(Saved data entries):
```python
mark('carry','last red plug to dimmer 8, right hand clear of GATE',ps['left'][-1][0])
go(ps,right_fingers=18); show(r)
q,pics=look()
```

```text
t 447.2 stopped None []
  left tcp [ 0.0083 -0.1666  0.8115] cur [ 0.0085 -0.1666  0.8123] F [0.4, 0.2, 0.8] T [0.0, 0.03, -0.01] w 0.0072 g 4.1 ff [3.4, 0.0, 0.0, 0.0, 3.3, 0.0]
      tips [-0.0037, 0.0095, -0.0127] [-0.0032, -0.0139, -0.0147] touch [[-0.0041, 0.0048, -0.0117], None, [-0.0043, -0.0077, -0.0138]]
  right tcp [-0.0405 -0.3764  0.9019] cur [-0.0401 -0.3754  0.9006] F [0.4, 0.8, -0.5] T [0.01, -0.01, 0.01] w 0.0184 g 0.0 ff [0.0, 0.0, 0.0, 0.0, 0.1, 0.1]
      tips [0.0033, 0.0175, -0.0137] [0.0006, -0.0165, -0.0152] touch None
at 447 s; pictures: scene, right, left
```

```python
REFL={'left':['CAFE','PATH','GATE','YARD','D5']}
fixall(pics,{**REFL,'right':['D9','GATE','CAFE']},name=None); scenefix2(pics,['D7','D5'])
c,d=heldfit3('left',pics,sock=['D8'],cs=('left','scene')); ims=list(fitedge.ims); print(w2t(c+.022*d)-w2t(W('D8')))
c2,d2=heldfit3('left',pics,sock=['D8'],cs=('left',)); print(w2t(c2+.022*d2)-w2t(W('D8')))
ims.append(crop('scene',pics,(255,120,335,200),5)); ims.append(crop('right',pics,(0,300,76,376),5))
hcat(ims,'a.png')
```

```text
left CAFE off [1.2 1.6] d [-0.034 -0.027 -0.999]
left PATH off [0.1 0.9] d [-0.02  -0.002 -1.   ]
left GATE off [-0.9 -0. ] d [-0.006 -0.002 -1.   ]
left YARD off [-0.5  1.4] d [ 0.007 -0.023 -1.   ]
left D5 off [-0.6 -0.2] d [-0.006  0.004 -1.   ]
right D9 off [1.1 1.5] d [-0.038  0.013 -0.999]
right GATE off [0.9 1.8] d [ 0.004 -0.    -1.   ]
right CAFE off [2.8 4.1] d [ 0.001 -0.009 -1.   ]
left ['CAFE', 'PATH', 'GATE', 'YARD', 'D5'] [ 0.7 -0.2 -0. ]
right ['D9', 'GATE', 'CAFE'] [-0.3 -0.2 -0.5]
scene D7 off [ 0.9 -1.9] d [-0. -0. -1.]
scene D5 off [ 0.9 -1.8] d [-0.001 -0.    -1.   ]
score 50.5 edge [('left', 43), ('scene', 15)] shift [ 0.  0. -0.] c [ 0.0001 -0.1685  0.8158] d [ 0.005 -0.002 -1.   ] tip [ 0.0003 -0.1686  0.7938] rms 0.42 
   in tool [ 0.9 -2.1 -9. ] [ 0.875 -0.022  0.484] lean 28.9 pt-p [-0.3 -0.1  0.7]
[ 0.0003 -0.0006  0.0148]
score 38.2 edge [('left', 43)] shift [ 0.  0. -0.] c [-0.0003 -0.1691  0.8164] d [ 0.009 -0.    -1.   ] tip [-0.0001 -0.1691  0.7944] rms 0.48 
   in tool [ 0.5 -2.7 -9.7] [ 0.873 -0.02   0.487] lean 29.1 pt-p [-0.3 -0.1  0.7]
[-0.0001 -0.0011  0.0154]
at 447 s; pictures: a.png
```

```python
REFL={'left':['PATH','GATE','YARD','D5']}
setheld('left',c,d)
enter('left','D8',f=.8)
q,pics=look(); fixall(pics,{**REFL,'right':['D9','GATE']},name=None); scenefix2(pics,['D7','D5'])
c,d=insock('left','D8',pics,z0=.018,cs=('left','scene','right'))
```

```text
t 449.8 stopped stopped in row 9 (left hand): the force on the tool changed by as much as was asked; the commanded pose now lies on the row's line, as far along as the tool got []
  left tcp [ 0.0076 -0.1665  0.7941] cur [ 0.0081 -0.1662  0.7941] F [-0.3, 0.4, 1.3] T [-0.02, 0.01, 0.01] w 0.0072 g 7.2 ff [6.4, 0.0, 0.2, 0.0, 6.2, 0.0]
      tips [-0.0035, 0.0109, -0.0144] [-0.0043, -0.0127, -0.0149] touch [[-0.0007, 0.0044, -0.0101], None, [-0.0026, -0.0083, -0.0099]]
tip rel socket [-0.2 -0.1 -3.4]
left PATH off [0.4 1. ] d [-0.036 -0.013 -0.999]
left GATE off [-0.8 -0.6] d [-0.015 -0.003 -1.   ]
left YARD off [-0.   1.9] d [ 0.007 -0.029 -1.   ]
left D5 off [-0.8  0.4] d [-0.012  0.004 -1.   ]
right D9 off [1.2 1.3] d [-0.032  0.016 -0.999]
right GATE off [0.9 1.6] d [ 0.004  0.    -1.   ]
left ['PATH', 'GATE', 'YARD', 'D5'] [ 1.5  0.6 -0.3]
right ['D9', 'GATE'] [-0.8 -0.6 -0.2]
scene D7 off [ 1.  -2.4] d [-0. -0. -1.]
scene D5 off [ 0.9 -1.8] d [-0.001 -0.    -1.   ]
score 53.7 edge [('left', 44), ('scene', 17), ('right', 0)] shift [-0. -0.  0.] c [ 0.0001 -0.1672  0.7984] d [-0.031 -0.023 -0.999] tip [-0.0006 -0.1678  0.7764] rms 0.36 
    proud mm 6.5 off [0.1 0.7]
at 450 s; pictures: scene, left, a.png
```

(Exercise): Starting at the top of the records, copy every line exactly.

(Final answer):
```python
mark('carry','last red plug to dimmer 8, right hand clear of GATE',ps['left'][-1][0])
go(ps,right_fingers=18); show(r)
q,pics=look()
```

```text
t 447.2 stopped None []
  left tcp [ 0.0083 -0.1666  0.8115] cur [ 0.0085 -0.1666  0.8123] F [0.4, 0.2, 0.8] T [0.0, 0.03, -0.01] w 0.0072 g 4.1 ff [3.4, 0.0, 0.0, 0.0, 3.3, 0.0]
      tips [-0.0037, 0.0095, -0.0127] [-0.0032, -0.0139, -0.0147] touch [[-0.0041, 0.0048, -0.0117], None, [-0.0043, -0.0077, -0.0138]]
  right tcp [-0.0405 -0.3764  0.9019] cur [-0.0401 -0.3754  0.9006] F [0.4, 0.8, -0.5] T [0.01, -0.01, 0.01] w 0.0184 g 0.0 ff [0.0, 0.0, 0.0, 0.0, 0.1, 0.1]
      tips [0.0033, 0.0175, -0.0137] [0.0006, -0.0165, -0.0152] touch None
at 447 s; pictures: scene, right, left
```

```python
REFL={'left':['CAFE','PATH','GATE','YARD','D5']}
fixall(pics,{**REFL,'right':['D9','GATE','CAFE']},name=None); scenefix2(pics,['D7','D5'])
c,d=heldfit3('left',pics,sock=['D8'],cs=('left','scene')); ims=list(fitedge.ims); print(w2t(c+.022*d)-w2t(W('D8')))
c2,d2=heldfit3('left',pics,sock=['D8'],cs=('left',)); print(w2t(c2+.022*d2)-w2t(W('D8')))
ims.append(crop('scene',pics,(255,120,335,200),5)); ims.append(crop('right',pics,(0,300,76,376),5))
hcat(ims,'a.png')
```

```text
left CAFE off [1.2 1.6] d [-0.034 -0.027 -0.999]
left PATH off [0.1 0.9] d [-0.02  -0.002 -1.   ]
left GATE off [-0.9 -0. ] d [-0.006 -0.002 -1.   ]
left YARD off [-0.5  1.4] d [ 0.007 -0.023 -1.   ]
left D5 off [-0.6 -0.2] d [-0.006  0.004 -1.   ]
right D9 off [1.1 1.5] d [-0.038  0.013 -0.999]
right GATE off [0.9 1.8] d [ 0.004 -0.    -1.   ]
right CAFE off [2.8 4.1] d [ 0.001 -0.009 -1.   ]
left ['CAFE', 'PATH', 'GATE', 'YARD', 'D5'] [ 0.7 -0.2 -0. ]
right ['D9', 'GATE', 'CAFE'] [-0.3 -0.2 -0.5]
scene D7 off [ 0.9 -1.9] d [-0. -0. -1.]
scene D5 off [ 0.9 -1.8] d [-0.001 -0.    -1.   ]
score 50.5 edge [('left', 43), ('scene', 15)] shift [ 0.  0. -0.] c [ 0.0001 -0.1685  0.8158] d [ 0.005 -0.002 -1.   ] tip [ 0.0003 -0.1686  0.7938] rms 0.42 
   in tool [ 0.9 -2.1 -9. ] [ 0.875 -0.022  0.484] lean 28.9 pt-p [-0.3 -0.1  0.7]
[ 0.0003 -0.0006  0.0148]
score 38.2 edge [('left', 43)] shift [ 0.  0. -0.] c [-0.0003 -0.1691  0.8164] d [ 0.009 -0.    -1.   ] tip [-0.0001 -0.1691  0.7944] rms 0.48 
   in tool [ 0.5 -2.7 -9.7] [ 0.873 -0.02   0.487] lean 29.1 pt-p [-0.3 -0.1  0.7]
[-0.0001 -0.0011  0.0154]
at 447 s; pictures: a.png
```

```python
REFL={'left':['PATH','GATE','YARD','D5']}
setheld('left',c,d)
enter('left','D8',f=.8)
q,pics=look(); fixall(pics,{**REFL,'right':['D9','GATE']},name=None); scenefix2(pics,['D7','D5'])
c,d=insock('left','D8',pics,z0=.018,cs=('left','scene','right'))
```

```text
t 449.8 stopped stopped in row 9 (left hand): the force on the tool changed by as much as was asked; the commanded pose now lies on the row's line, as far along as the tool got []
  left tcp [ 0.0076 -0.1665  0.7941] cur [ 0.0081 -0.1662  0.7941] F [-0.3, 0.4, 1.3] T [-0.02, 0.01, 0.01] w 0.0072 g 7.2 ff [6.4, 0.0, 0.2, 0.0, 6.2, 0.0]
      tips [-0.0035, 0.0109, -0.0144] [-0.0043, -0.0127, -0.0149] touch [[-0.0007, 0.0044, -0.0101], None, [-0.0026, -0.0083, -0.0099]]
tip rel socket [-0.2 -0.1 -3.4]
left PATH off [0.4 1. ] d [-0.036 -0.013 -0.999]
left GATE off [-0.8 -0.6] d [-0.015 -0.003 -1.   ]
left YARD off [-0.   1.9] d [ 0.007 -0.029 -1.   ]
left D5 off [-0.8  0.4] d [-0.012  0.004 -1.   ]
right D9 off [1.2 1.3] d [-0.032  0.016 -0.999]
right GATE off [0.9 1.6] d [ 0.004  0.    -1.   ]
left ['PATH', 'GATE', 'YARD', 'D5'] [ 1.5  0.6 -0.3]
right ['D9', 'GATE'] [-0.8 -0.6 -0.2]
scene D7 off [ 1.  -2.4] d [-0. -0. -1.]
scene D5 off [ 0.9 -1.8] d [-0.001 -0.    -1.   ]
score 53.7 edge [('left', 44), ('scene', 17), ('right', 0)] shift [-0. -0.  0.] c [ 0.0001 -0.1672  0.7984] d [-0.031 -0.023 -0.999] tip [-0.0006 -0.1678  0.7764] rms 0.36 
    proud mm 6.5 off [0.1 0.7]
at 450 s; pictures: scene, left, a.png
```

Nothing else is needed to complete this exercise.